Cardiology Division, Veterans Affairs Palo Alto Health Care System/Stanford University, Palo Alto, CA; Institute of Preventive Pediatrics, Technical University of Munich, Department of Pediatric Cardiology and Congenital Heart Disease, German Heart Center, Munich, Germany.
Ann Epidemiol. 2017 Jul;27(7):442-447. doi: 10.1016/j.annepidem.2017.06.003. Epub 2017 Jun 29.
The preventive role of cardiorespiratory fitness (CRF) in cancer is not well established. The present study sought to evaluate the association between CRF and cancer incidence in men.

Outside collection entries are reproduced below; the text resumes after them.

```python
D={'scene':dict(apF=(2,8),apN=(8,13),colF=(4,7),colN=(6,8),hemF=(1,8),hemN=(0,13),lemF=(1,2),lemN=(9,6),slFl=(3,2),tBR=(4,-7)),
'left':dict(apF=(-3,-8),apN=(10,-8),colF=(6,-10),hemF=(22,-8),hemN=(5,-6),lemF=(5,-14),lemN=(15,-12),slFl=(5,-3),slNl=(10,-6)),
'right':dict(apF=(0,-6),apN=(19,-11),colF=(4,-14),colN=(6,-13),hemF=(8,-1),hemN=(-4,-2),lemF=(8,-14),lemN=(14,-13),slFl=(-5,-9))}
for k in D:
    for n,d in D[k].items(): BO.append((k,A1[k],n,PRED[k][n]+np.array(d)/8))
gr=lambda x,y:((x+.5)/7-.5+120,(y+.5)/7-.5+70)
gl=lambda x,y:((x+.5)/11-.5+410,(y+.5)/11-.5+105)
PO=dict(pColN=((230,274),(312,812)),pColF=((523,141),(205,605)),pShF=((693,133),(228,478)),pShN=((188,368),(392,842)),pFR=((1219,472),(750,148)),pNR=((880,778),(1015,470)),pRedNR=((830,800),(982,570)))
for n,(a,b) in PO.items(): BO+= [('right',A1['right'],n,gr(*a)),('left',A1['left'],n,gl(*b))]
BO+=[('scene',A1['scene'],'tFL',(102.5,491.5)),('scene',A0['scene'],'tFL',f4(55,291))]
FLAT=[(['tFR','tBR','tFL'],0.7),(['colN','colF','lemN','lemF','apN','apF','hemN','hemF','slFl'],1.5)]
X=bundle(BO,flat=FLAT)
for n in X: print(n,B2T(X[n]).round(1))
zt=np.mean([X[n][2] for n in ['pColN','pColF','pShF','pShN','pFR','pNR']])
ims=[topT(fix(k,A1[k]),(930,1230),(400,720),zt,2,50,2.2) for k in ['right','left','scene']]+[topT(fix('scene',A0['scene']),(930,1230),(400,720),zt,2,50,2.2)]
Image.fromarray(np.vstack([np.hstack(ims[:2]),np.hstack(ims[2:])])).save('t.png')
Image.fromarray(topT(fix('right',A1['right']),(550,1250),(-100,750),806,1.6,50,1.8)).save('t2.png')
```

Maximal exercise testing was performed in 4920 men (59.2 ± 11.4 years) free from malignancy at baseline who were followed for 12.7 ± 7.5 years. Relative risks and population attributable risks were determined.
During the follow-up, 25.8% were diagnosed with any type of cancer. CRF was inversely associated with total cancer incidence; for each one metabolic equivalent increase in CRF, there was a 4% reduction in cancer incidence (P < .001). Compared with low CRF, moderate and high CRF levels were associated with 14% (95% CI [0.74-0.99]) and 26% (95% CI [0.62-0.89]) reduced risks for all cancers, respectively (P for trend = .004). Low CRF had a population attributable risk of 3.0% for cancer incidence. The associations between CRF, prostate, skin and colorectal cancers were not significant.
Higher CRF is associated with lower total cancer incidence in men. A novel finding suggests that eliminating low CRF as a risk factor would potentially prevent considerable cancer morbidity and reduce the societal and economic burden associated with cancer. These findings underscore the importance of CRF for primary cancer prevention.
心肺适能(CRF)在癌症预防中的作用尚未明确。本研究旨在评估男性CRF与癌症发病率之间的关联。
对4920名男性(59.2±11.4岁)进行最大运动测试,这些男性在基线时无恶性肿瘤,随访12.7±7.5年。确定相对风险和人群归因风险。
随访期间,25.8%的男性被诊断患有任何类型的癌症。CRF与癌症总发病率呈负相关;CRF每增加1个代谢当量,癌症发病率降低4%(P<0.001)。与低CRF相比,中、高CRF水平分别与所有癌症风险降低14%(95%CI[0.74-0.99])和26%(95%CI[0.62-0.89])相关(趋势P=0.004)。低CRF对癌症发病率的人群归因风险为3.0%。CRF与前列腺癌、皮肤癌和结直肠癌之间的关联不显著。
较高的CRF与男性较低的癌症总发病率相关。一项新发现表明,消除低CRF作为一个风险因素可能会预防相当数量的癌症发病,并减轻与癌症相关的社会和经济负担。这些发现强调了CRF在原发性癌症预防中的重要性。